First, and easiest: are there fewer francophone players in the league now than in the past? Given the number of players these days being drafted from outside North America, that would seem likely. That would explain why the Stars, Predators, and Coyotes -- teams that weren't in the league in the 70s and 80s -- would have drafted fewer francophones than the more established teams.

It's the same reason you'd also find that Québec, Montréal, Buffalo and Philadelphia have had more non-helmeted players than Dallas, Nashville, and Phoenix. It's not because Nashville discriminates against bare heads, but because the Predators weren't around when it was legal to go without a helmet.

Secondly: it might just be a difference in scouting. Back in 1985, Bill James did a study of the MLB draft, and found that, in baseball, players in the southern United States were much, much more likely to be drafted than players in the cold states, even if the players were of equal talent. That wasn't racism against Minnesotans, it was just where the scouts decided to go.
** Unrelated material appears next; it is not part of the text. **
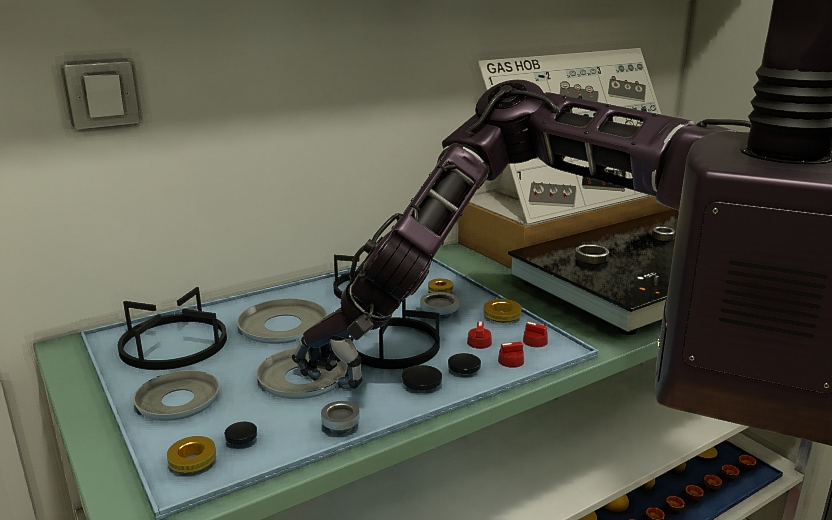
James wrote,

" ... the explanation seems obvious. ... The scouts spend a lot of time in the South because it gets warm down there while the North is still freezing, and they go where the baseball is. They see more of the players, see the ones they like more often, and wind up falling in love with them."

Doesn't it make sense that the same thing might apply in hockey? There isn't a weather issue, but there *is* a language issue. Doesn't it make sense that the Phoenix Coyotes are less likely to have a french-speaking scout, and are therefore less likely to send someone up to Chicoutimi in February to check out some prospect? If francophone scouts are rarer than anglophone scouts (which they obviously are), it makes sense that not every team would have one, and, as a result, francophone players would be disproportionately drafted by the teams that do. That's not discrimination, it's just rational allocation of resources.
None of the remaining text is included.